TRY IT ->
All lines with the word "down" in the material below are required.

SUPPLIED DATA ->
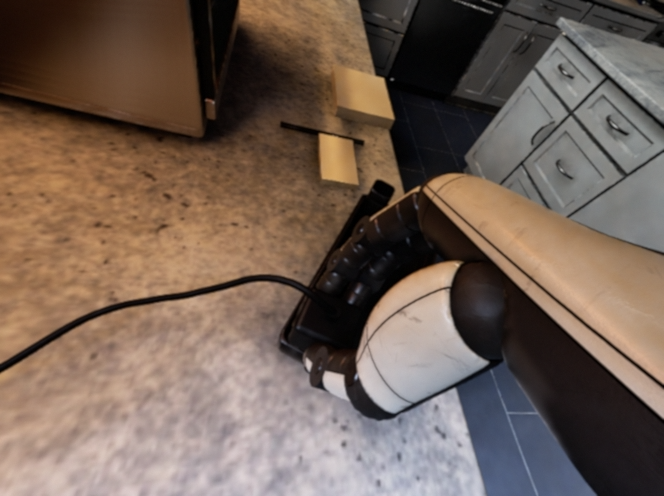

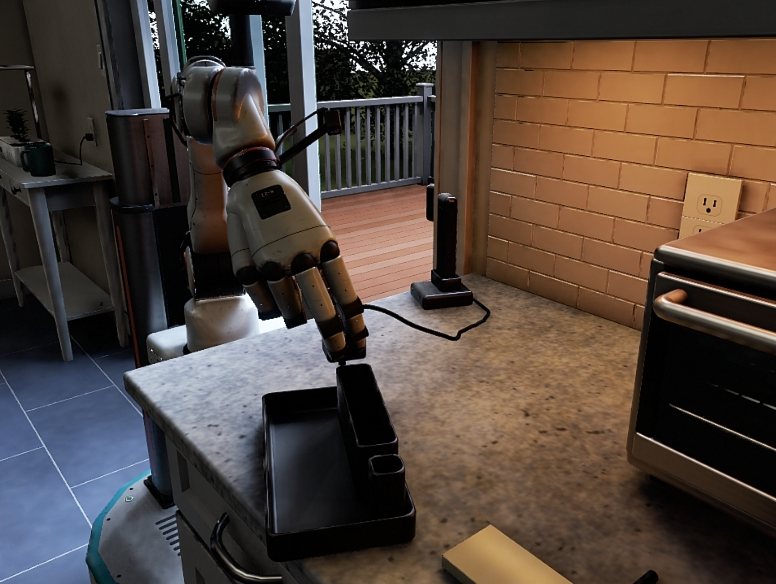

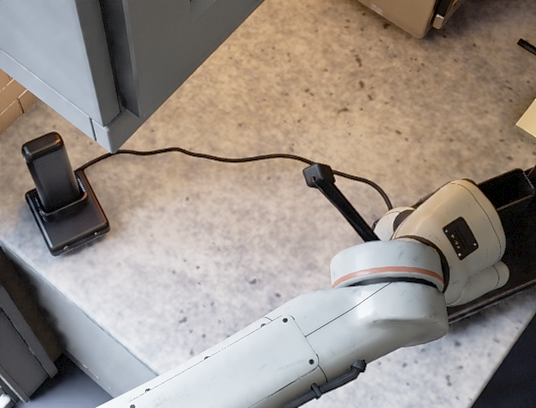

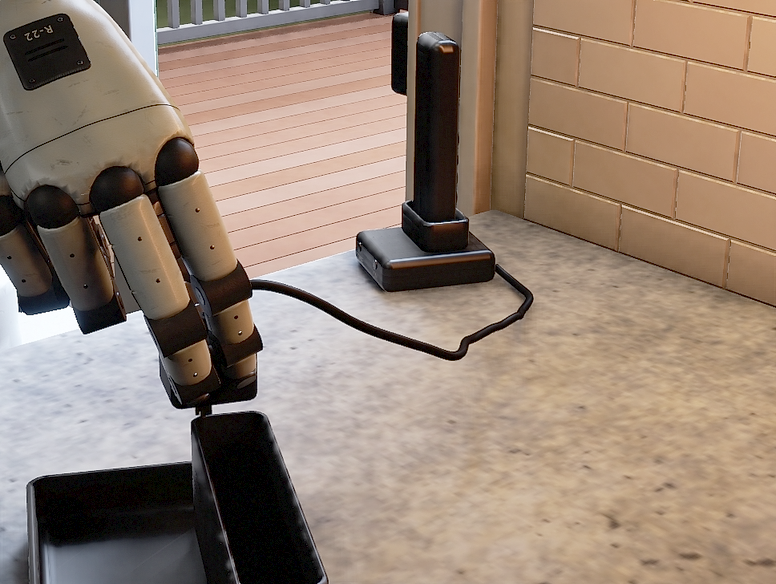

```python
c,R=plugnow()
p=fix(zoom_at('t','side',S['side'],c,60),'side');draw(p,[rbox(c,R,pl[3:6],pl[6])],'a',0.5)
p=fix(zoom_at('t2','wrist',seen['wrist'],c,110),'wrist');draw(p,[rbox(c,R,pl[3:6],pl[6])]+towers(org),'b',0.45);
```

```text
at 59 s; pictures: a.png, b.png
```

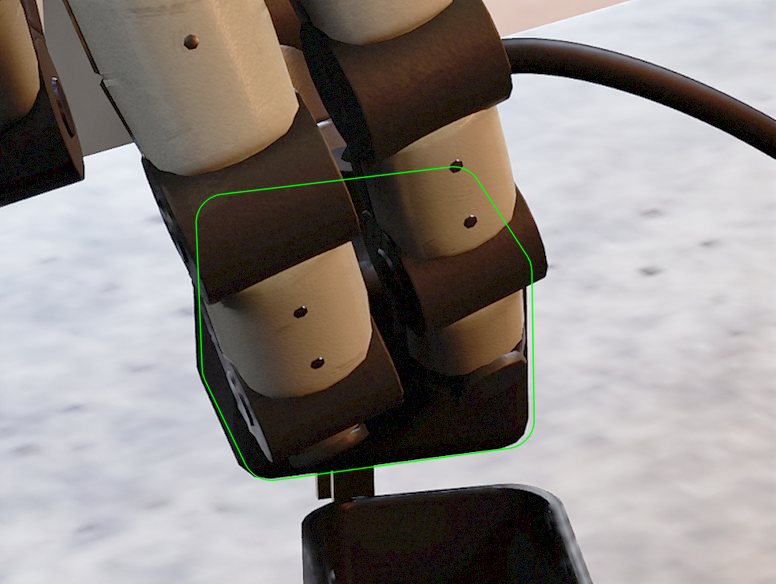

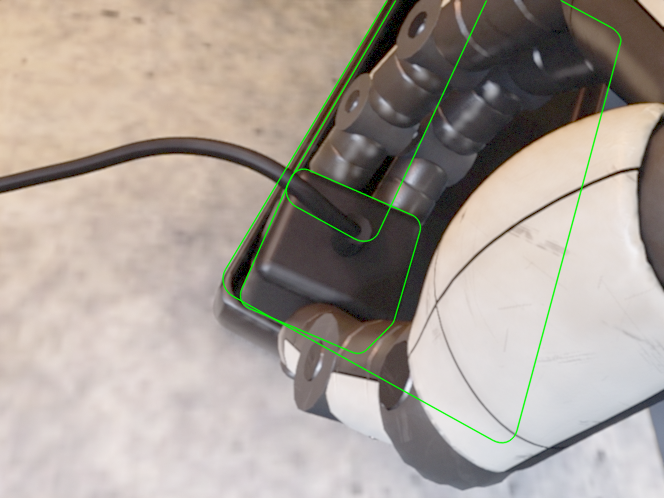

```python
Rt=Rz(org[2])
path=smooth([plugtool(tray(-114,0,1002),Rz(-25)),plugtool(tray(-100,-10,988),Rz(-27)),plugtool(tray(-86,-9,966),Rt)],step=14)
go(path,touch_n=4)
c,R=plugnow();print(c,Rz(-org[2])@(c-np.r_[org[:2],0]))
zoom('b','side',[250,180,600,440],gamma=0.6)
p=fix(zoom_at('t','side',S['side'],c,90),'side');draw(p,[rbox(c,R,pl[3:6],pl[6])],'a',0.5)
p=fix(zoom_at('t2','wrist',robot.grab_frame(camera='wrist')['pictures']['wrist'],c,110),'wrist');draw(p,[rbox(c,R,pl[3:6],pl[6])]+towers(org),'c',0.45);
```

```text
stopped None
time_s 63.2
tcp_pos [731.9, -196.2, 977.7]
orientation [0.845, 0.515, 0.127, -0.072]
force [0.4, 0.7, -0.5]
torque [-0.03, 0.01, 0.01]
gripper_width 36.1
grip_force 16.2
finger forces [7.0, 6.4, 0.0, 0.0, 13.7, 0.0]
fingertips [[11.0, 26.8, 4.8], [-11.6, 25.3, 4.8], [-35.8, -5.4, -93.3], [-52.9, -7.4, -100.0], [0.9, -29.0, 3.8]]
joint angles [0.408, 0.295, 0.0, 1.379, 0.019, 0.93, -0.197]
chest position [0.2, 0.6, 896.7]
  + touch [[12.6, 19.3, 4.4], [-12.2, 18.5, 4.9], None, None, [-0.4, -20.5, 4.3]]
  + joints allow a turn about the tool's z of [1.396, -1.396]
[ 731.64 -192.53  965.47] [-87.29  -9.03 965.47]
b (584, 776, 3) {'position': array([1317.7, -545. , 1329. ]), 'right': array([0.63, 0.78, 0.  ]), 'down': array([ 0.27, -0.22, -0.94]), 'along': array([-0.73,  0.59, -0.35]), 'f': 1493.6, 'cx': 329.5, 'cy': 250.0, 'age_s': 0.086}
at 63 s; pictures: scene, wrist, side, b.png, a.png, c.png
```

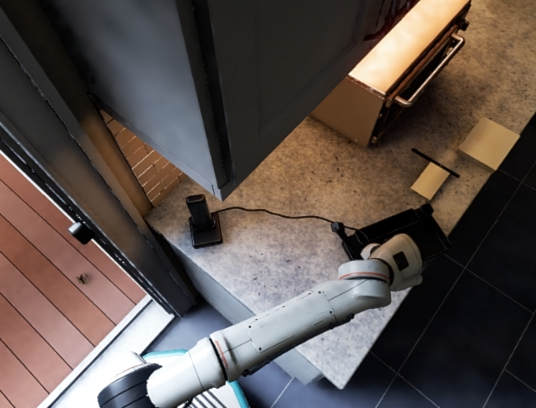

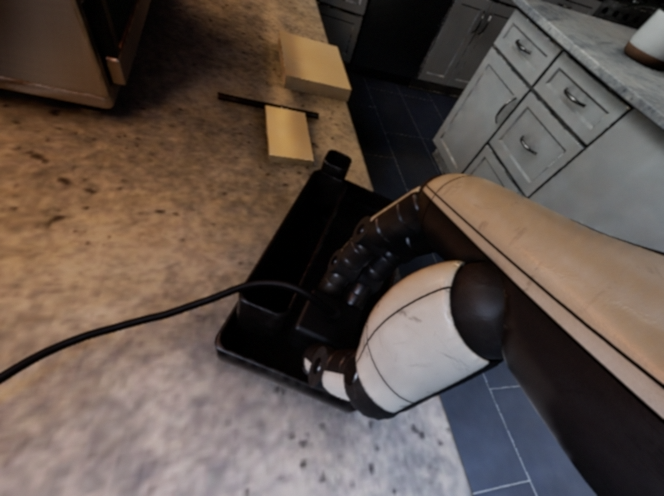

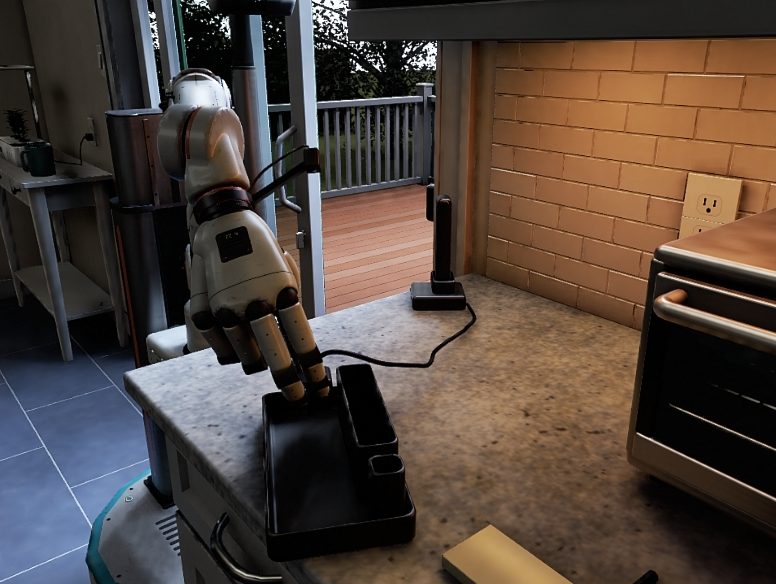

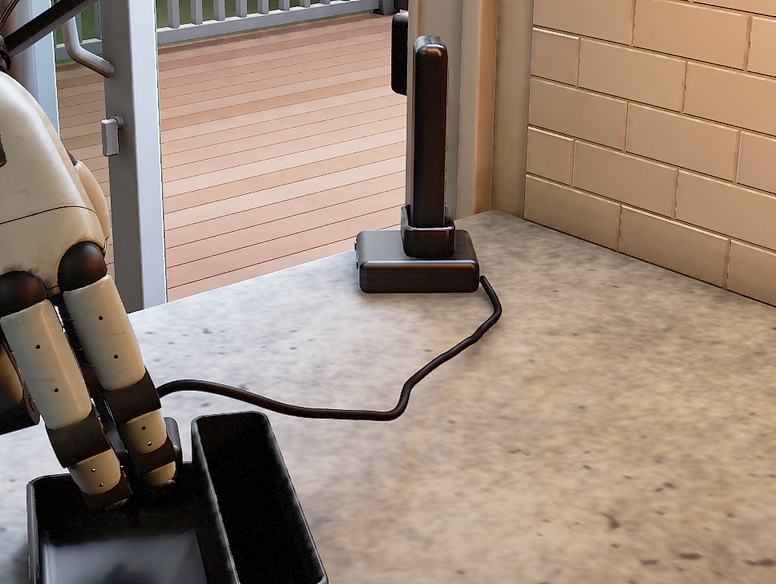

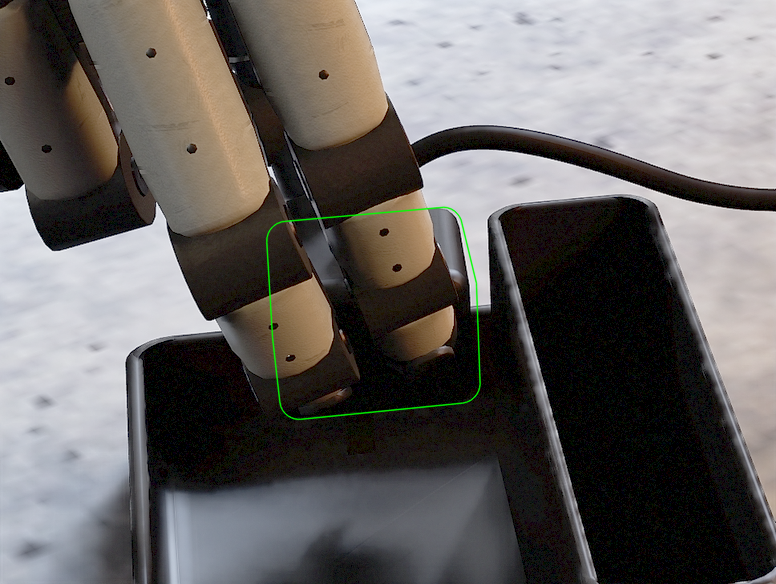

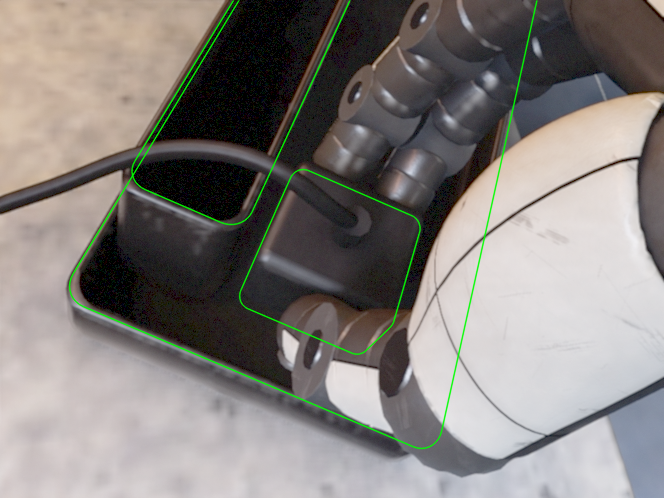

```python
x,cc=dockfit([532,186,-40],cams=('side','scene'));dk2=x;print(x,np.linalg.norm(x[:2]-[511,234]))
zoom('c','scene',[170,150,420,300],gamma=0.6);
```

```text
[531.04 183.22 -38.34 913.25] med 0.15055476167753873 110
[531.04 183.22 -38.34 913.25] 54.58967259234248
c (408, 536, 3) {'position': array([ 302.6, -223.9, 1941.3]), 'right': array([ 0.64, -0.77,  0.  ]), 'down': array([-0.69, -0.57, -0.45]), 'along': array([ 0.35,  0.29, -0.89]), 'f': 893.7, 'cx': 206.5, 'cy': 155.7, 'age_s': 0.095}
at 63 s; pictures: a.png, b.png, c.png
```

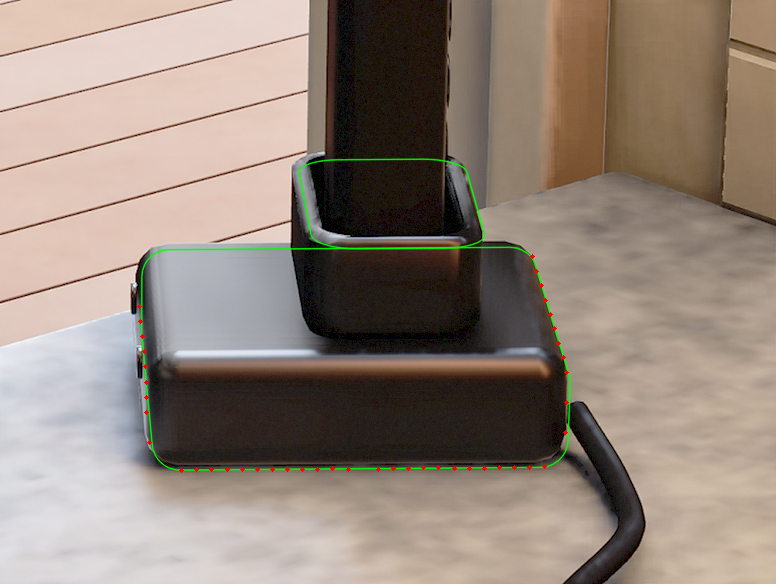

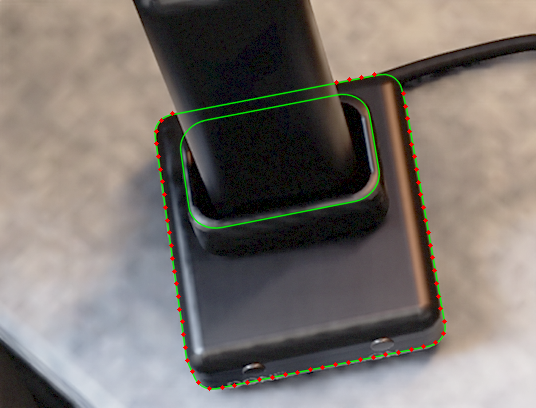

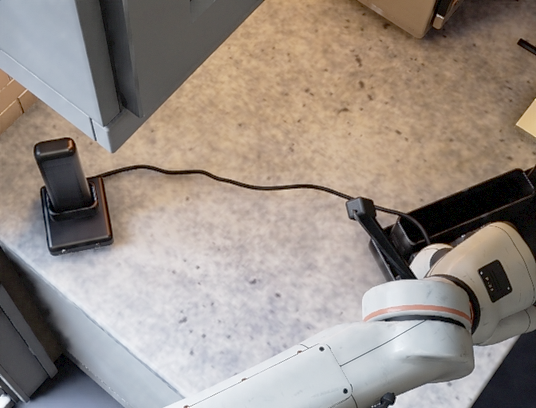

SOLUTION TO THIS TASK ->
b (584, 776, 3) {'position': array([1317.7, -545. , 1329. ]), 'right': array([0.63, 0.78, 0.  ]), 'down': array([ 0.27, -0.22, -0.94]), 'along': array([-0.73,  0.59, -0.35]), 'f': 1493.6, 'cx': 329.5, 'cy': 250.0, 'age_s': 0.086}
c (408, 536, 3) {'position': array([ 302.6, -223.9, 1941.3]), 'right': array([ 0.64, -0.77,  0.  ]), 'down': array([-0.69, -0.57, -0.45]), 'along': array([ 0.35,  0.29, -0.89]), 'f': 893.7, 'cx': 206.5, 'cy': 155.7, 'age_s': 0.095}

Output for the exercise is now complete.